Create service files for the three Mastodon processes (mastodon-web, mastodon-sidekiq, mastodon-streaming) as documented in the official guide. After placing the files under /etc/systemd/system/, reload and start them:

sudo systemctl daemon-reload
sudo systemctl enable --now mastodon-web mastodon-sidekiq mastodon-streaming

You can manually restart them at any time:

sudo systemctl restart mastodon-web mastodon-sidekiq mastodon-streaming

Logs are available via journalctl:

journalctl -u mastodon-web -f

6. Nginx and TLS

Create an Nginx config in /etc/nginx/sites-available/mastodon and link it to sites-enabled. The config should proxy requests for example.social to the Mastodon services and optionally expose an alias such as files.example.social for object storage.

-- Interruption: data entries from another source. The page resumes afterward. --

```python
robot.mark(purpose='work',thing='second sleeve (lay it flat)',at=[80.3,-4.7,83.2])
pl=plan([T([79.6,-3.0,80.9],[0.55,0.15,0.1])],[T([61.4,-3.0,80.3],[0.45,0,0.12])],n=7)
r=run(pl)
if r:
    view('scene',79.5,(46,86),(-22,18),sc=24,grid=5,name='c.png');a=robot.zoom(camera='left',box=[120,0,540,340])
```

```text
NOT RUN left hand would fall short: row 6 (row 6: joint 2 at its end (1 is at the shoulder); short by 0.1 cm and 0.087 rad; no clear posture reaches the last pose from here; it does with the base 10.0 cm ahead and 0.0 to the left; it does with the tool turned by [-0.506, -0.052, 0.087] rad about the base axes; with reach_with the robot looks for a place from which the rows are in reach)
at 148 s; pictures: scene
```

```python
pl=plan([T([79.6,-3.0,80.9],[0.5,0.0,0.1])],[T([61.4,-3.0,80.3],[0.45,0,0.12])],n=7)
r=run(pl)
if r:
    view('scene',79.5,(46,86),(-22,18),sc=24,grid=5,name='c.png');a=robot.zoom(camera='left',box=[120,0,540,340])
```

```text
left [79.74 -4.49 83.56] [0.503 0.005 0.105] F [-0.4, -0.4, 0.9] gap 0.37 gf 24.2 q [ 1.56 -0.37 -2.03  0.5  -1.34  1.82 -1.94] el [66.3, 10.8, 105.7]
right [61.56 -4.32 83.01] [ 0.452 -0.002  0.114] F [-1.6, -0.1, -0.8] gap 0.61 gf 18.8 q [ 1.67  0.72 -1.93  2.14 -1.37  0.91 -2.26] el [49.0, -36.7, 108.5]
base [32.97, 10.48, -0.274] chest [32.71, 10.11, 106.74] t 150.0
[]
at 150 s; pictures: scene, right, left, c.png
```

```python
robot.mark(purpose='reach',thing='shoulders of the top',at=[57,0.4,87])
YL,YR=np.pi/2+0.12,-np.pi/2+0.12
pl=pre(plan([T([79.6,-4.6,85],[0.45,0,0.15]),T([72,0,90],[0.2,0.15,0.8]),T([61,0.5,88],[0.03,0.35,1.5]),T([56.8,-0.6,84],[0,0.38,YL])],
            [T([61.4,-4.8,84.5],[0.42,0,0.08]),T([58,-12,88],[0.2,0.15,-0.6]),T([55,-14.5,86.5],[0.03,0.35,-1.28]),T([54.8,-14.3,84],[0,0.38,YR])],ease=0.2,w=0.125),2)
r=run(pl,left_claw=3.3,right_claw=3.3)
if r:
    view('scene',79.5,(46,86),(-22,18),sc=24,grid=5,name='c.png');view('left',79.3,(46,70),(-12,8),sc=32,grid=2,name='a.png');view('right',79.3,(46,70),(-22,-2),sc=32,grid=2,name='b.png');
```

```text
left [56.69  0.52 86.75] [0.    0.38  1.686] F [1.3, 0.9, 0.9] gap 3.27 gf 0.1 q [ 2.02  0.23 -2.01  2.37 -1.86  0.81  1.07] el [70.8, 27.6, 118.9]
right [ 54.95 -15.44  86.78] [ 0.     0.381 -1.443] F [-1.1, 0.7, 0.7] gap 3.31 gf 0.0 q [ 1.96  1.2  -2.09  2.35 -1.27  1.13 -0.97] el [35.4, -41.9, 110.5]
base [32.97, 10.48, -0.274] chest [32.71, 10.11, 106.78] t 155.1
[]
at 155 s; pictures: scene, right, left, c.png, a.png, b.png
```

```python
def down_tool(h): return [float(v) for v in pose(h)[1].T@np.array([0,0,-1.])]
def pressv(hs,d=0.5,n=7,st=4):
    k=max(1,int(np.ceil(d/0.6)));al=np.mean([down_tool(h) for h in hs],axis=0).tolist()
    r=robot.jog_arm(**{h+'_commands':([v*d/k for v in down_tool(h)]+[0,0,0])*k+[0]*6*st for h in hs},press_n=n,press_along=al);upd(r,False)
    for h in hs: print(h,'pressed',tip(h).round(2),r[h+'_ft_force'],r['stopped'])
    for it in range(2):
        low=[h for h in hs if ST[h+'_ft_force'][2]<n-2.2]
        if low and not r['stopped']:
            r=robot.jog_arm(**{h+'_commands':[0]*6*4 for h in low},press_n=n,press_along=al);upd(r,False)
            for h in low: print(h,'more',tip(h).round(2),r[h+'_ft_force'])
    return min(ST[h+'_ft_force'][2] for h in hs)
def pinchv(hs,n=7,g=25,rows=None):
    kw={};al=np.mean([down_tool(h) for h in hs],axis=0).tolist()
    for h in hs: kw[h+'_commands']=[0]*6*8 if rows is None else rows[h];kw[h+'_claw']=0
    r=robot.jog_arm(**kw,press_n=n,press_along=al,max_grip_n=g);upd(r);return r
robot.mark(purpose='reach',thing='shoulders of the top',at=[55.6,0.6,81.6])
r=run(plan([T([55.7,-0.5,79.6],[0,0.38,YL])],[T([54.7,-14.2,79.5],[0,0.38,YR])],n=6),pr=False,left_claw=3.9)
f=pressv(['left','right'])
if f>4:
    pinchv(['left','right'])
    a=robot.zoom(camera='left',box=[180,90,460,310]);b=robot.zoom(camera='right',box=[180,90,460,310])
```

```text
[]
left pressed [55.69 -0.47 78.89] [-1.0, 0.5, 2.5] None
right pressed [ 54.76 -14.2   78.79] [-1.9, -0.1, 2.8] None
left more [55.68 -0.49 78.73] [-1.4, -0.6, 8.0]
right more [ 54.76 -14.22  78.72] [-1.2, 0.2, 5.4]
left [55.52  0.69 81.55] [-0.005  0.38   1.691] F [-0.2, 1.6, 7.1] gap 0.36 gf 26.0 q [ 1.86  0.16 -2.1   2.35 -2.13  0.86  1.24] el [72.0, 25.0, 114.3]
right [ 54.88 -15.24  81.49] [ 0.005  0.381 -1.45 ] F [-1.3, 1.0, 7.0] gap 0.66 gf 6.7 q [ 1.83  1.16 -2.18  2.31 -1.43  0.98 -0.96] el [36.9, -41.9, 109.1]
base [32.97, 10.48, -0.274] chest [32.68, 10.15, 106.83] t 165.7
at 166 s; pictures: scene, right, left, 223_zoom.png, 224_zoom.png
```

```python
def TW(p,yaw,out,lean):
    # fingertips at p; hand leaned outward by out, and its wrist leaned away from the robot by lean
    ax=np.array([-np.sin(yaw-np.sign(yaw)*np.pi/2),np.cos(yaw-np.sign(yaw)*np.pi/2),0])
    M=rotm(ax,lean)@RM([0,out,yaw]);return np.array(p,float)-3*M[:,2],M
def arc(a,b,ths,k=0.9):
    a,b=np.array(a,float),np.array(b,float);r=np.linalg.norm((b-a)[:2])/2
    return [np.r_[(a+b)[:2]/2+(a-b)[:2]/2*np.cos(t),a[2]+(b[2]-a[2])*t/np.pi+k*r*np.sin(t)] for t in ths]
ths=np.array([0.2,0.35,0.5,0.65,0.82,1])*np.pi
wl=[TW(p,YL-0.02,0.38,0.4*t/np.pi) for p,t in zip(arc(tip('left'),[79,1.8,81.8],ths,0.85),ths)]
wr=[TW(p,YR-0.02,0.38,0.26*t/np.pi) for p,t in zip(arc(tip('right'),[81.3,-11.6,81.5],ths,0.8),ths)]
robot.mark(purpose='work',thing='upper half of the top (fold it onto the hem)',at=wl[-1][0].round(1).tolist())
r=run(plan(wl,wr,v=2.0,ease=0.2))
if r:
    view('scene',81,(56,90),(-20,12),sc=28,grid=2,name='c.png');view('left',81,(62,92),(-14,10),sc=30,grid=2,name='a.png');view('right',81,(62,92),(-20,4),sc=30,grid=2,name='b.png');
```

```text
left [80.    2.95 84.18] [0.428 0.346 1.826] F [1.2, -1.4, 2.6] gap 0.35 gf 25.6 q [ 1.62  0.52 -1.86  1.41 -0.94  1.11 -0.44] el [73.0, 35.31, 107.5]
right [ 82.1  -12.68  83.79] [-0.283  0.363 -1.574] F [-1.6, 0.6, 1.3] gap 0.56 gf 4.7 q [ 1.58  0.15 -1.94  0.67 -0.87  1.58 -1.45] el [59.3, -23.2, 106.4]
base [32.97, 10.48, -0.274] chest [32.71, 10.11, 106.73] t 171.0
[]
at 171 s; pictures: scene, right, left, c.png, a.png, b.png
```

Enable HTTPS with Let's Encrypt:

sudo certbot --nginx -d example.social -d files.example.social

Certificates renew automatically via a cron job, but you can trigger it manually with certbot renew.

7. Backups

Combine regular PostgreSQL dumps with BorgBackup to create encrypted, deduplicated archives.

  1. Install Borg and initialise a repository on remote storage:
    sudo apt install borgbackup
    export BORG_REPO=ssh://user@backup.example.com/~/mastodon-borg
    borg init --encryption=repokey $BORG_REPO
    
  2. Create a backup script (/root/backup-mastodon.sh):
    #!/bin/bash
    set -euo pipefail
    DATE=$(date +%Y-%m-%d)
    
    pg_dump --username=postgres --format=c mastodon_production > /tmp/db.dump
    
    borg create --compression zstd,3 \
      $BORG_REPO::${DATE} \
      /home/mastodon/live/.env.production \
      /tmp/db.dump \
      /home/mastodon/live/public/system
    
    borg prune --keep-daily=7 --keep-weekly=4 --keep-monthly=12 $BORG_REPO
    rm /tmp/db.dump
    
  3. Schedule it nightly via cron:
    sudo crontab -e
    0 1 * * * /root/backup-mastodon.sh
    

This script dumps the database, backs up configuration and media files, prunes old archives, and removes temporary dumps. Store a .pgpass file in /root to avoid interactive passwords.

8. Automated cleanup

Ricard Torres suggests running periodic tootctl tasks to purge unused media and cache files. Create /home/mastodon/cleanup.sh:

#!/bin/bash
RAILS_ENV=production /home/mastodon/live/bin/tootctl accounts prune
RAILS_ENV=production /home/mastodon/live/bin/tootctl statuses remove --days 4
RAILS_ENV=production /home/mastodon/live/bin/tootctl media remove --days 4
RAILS_ENV=production /home/mastodon/live/bin/tootctl media remove --remove-headers --include-follows --days 0
RAILS_ENV=production /home/mastodon/live/bin/tootctl preview_cards remove --days 4
RAILS_ENV=production /home/mastodon/live/bin/tootctl media remove-orphans

Run it weekly with cron:

crontab -e
0 3 * * 0 /home/mastodon/cleanup.sh

These commands reclaim disk space by pruning remote accounts, old statuses, cached media, and orphaned files.


With the basics in place, you can now invite users, theme your instance, or automate maintenance tasks. Happy federating!